Renaissance pocket watch
Thus, a more tolerant Renaissance
society rose out of the new ideas that melded respect for the individual and
even exaltation in the creative potential of the human condition with an equal respect
for the inherent worth and rights of other citizens. Science requires both if
it is to flourish.
In
Renaissance thinking, a man could be patriotic, moral, and independent. The
ideas of Greece and Rome and of Christianity could be blended in a way that was
not impracticable or inconsistent. The new system of ideas worked, and it was
exciting because it was empowering.
replica of Gutenberg's printing press
Even
though the growing focus on the rights of the individual produced some excesses
(such as the Thirty Years War, the English Civil War, etc.), these were gradually
tamed. When the dust settled, one thing was perfectly clear: there would be no
going back to the medieval ways of thinking. The way forward was to live by
reason, or more accurately, to live by the most reasonable interpretations of
the new, scientific, physical-world-centered world view that people of the new
era could articulate. In this frame of mind, the West settled into the era
called the “Enlightenment”.
Duc d'Enghien at the Battle of Rocroi, Thirty Years War
To most of the people alive at
the time, it wasn’t at all obvious that the Church's traditional views were
deficient in any way, or that the views of the scientists like Galileo were
better ones. But decades of experience in which people who lived by the ways of
individualism, science, and inductive reasoning outperformed those who lived by
the old ways (based on blind obedience to authorities whose authority came from
texts that were not to be analyzed or criticized) gradually won over more of
the citizens in every new generation.
William Harvey
Some of the new beliefs were anathema
to medieval types of thinkers – but they worked. They enabled this
"enlightened" sub-culture within society to solve problems (e.g. navigate
the oceans, cure diseases, predict eclipses, boost production in industry and
agriculture, and especially make deadlier and deadlier weapons). This new sub-culture
within Europe's nations was therefore able to increase its community of
followers and its range of influence at a rate that the old church and
aristocracy could not match. As was noted above, Science keeps getting new followers
because the miracles of Science can be replicated over and over again; Science
works.
Antoine Lavoisier with his wife Marie
This scientific way of thinking
was further employed by geniuses like Newton, Harvey, Faraday, Lavoisier, etc.

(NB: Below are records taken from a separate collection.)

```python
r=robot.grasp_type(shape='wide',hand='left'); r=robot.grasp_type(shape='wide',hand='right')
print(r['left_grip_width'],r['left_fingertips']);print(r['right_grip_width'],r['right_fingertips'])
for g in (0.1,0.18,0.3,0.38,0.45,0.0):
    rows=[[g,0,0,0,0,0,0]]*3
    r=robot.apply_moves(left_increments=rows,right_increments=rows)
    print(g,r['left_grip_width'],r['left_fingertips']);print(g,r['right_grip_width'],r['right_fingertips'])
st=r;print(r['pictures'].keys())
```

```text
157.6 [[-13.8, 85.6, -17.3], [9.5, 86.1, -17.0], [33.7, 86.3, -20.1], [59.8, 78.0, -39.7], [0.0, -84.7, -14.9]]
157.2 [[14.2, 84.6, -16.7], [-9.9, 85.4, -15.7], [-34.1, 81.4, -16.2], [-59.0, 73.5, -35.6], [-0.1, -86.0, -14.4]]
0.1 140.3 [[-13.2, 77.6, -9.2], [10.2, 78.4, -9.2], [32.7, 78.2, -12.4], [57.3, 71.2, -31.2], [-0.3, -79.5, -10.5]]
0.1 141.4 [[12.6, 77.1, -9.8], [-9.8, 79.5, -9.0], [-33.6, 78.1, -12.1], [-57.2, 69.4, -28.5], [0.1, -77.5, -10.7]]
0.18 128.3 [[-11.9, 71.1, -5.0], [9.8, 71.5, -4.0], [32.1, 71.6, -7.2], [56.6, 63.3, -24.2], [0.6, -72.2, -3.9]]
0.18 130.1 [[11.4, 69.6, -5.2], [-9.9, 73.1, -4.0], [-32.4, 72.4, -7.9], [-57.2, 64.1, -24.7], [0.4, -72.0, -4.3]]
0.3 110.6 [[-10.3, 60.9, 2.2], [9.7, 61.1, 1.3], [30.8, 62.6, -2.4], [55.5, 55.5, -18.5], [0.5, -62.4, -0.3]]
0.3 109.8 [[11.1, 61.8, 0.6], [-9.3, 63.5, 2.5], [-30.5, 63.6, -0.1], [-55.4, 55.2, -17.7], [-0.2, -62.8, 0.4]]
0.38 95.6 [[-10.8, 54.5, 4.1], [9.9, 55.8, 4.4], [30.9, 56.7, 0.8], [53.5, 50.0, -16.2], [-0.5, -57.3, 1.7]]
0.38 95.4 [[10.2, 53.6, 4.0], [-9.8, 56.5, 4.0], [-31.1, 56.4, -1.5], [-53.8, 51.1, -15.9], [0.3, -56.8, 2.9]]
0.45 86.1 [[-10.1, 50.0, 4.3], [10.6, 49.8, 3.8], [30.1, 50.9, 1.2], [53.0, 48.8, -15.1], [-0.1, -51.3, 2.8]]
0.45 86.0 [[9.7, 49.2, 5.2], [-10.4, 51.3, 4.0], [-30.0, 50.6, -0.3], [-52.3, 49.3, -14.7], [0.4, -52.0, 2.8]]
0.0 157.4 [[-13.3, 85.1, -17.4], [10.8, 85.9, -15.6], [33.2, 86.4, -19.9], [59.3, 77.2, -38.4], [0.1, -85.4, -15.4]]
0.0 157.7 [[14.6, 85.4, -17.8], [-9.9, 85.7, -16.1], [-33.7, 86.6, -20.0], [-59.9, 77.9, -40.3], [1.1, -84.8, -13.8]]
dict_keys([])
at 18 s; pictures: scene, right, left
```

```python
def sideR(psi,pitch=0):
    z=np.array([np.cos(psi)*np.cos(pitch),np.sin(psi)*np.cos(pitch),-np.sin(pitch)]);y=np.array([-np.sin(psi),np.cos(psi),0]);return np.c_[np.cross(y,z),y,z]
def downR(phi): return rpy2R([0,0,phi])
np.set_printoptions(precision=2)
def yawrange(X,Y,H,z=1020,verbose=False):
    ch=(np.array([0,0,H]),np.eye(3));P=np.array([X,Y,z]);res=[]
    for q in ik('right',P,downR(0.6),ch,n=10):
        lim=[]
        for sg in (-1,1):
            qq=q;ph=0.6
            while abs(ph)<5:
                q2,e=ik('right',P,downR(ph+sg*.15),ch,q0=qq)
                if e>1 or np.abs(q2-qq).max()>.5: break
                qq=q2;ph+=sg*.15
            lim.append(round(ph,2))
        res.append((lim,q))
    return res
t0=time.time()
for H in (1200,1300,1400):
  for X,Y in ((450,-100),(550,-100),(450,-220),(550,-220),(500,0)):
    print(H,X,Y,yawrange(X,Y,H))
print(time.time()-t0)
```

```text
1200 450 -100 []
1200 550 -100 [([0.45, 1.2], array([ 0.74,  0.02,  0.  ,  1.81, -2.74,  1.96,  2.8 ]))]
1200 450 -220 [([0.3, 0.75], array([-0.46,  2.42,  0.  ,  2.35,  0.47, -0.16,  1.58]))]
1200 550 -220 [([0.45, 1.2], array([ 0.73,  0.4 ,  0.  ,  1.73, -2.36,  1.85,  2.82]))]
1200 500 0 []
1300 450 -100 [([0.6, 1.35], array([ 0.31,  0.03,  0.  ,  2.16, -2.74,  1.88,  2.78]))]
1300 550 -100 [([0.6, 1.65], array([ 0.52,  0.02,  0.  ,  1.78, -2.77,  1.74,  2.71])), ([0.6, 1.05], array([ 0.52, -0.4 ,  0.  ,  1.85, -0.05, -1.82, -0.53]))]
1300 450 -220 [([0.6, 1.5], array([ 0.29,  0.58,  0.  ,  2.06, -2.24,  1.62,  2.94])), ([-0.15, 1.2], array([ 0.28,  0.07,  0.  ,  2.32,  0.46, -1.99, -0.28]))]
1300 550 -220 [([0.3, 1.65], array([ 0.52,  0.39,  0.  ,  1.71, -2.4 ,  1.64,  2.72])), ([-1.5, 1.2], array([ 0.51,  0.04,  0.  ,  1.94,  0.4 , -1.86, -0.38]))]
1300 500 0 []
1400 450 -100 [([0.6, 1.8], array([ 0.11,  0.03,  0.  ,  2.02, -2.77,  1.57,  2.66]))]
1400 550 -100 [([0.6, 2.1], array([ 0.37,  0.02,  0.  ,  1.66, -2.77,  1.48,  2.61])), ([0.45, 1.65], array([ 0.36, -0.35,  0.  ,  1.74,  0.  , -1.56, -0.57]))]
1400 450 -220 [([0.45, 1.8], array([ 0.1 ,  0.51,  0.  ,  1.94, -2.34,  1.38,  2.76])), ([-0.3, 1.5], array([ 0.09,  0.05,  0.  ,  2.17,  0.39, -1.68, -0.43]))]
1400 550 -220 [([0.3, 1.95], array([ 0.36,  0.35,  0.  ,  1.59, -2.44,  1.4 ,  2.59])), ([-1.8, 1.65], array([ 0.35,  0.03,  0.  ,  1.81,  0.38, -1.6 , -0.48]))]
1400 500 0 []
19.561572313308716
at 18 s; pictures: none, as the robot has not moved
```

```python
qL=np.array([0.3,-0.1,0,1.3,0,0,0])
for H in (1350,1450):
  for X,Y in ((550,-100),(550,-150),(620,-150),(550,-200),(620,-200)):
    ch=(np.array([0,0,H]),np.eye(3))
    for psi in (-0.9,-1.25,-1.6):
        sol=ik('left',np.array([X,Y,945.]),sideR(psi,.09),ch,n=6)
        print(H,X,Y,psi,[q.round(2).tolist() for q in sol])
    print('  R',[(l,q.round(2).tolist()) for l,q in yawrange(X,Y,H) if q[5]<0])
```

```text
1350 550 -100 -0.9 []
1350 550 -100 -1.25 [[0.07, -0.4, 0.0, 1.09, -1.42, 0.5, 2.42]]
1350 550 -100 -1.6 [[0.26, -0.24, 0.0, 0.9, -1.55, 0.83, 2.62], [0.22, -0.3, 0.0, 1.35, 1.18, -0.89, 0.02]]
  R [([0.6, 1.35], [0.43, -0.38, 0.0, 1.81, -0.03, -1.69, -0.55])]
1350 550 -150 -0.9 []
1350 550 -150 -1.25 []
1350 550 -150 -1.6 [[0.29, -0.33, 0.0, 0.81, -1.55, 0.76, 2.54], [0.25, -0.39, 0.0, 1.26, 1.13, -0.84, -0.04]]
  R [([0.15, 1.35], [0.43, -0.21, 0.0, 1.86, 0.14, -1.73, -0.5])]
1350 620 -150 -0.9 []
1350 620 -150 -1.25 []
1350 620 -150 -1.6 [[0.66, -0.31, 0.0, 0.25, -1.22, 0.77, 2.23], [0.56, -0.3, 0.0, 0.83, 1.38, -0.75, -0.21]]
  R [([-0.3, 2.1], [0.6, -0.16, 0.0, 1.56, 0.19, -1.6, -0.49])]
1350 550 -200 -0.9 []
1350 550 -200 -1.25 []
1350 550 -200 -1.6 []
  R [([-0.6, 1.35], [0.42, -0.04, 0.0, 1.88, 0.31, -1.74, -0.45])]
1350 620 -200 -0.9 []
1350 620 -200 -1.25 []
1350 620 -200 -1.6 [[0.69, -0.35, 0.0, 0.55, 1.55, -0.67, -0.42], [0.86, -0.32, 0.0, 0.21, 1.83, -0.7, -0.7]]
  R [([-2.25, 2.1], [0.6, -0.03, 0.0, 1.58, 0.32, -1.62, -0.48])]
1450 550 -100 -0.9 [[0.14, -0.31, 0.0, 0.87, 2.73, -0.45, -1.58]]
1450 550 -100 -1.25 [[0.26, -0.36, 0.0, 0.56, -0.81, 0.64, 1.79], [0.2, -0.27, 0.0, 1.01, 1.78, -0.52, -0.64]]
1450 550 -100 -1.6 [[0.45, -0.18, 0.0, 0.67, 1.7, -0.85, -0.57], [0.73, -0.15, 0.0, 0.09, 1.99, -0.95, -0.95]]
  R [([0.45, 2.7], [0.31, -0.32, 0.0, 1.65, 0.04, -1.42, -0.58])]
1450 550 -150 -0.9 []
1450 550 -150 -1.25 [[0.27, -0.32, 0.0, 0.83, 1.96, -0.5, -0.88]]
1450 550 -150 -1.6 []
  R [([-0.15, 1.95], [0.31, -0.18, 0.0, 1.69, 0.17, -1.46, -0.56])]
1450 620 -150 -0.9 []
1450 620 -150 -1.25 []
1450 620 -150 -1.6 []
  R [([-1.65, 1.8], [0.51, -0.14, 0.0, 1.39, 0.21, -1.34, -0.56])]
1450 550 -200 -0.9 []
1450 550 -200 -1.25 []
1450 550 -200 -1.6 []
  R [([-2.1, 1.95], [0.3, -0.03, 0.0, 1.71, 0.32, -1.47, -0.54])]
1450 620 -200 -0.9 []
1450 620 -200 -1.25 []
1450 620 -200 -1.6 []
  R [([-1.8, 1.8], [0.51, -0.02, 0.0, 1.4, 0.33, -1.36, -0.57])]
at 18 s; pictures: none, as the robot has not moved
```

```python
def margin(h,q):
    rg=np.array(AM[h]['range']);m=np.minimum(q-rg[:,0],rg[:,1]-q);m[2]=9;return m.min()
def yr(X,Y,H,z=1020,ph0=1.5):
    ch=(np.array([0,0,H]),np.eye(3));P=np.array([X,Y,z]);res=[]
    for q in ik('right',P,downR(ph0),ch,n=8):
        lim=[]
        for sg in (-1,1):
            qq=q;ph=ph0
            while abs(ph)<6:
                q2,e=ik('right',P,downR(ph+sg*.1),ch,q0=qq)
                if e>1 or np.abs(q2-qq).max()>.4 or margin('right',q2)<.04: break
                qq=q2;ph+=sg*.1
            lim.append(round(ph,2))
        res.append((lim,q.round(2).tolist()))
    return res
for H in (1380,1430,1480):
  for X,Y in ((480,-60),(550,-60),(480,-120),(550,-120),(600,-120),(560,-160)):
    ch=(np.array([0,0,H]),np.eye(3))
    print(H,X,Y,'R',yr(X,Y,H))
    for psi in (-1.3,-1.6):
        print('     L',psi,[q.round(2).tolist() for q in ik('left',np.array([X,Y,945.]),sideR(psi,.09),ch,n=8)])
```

Its gurus piled up successes in the hard market of physical results. Of the people
who resisted the new way, some were converted by reason, some went down in military
defeats. Some worked out compromises, and some merely got old and died, still resisting
the new ways and preaching the old ones to smaller and smaller audiences. The
Enlightenment, as it is now called, had taken over.
Other societies which also
operated under world views that portrayed humans as having little ability to
control the events of life are to be found in all countries and in all eras of
history, but we don’t need to discuss them all. The point is that the advancing
worldview by the late nineteenth and earlier twentieth century, around the
planet, was the one which we call “scientific”, the Enlightenment view.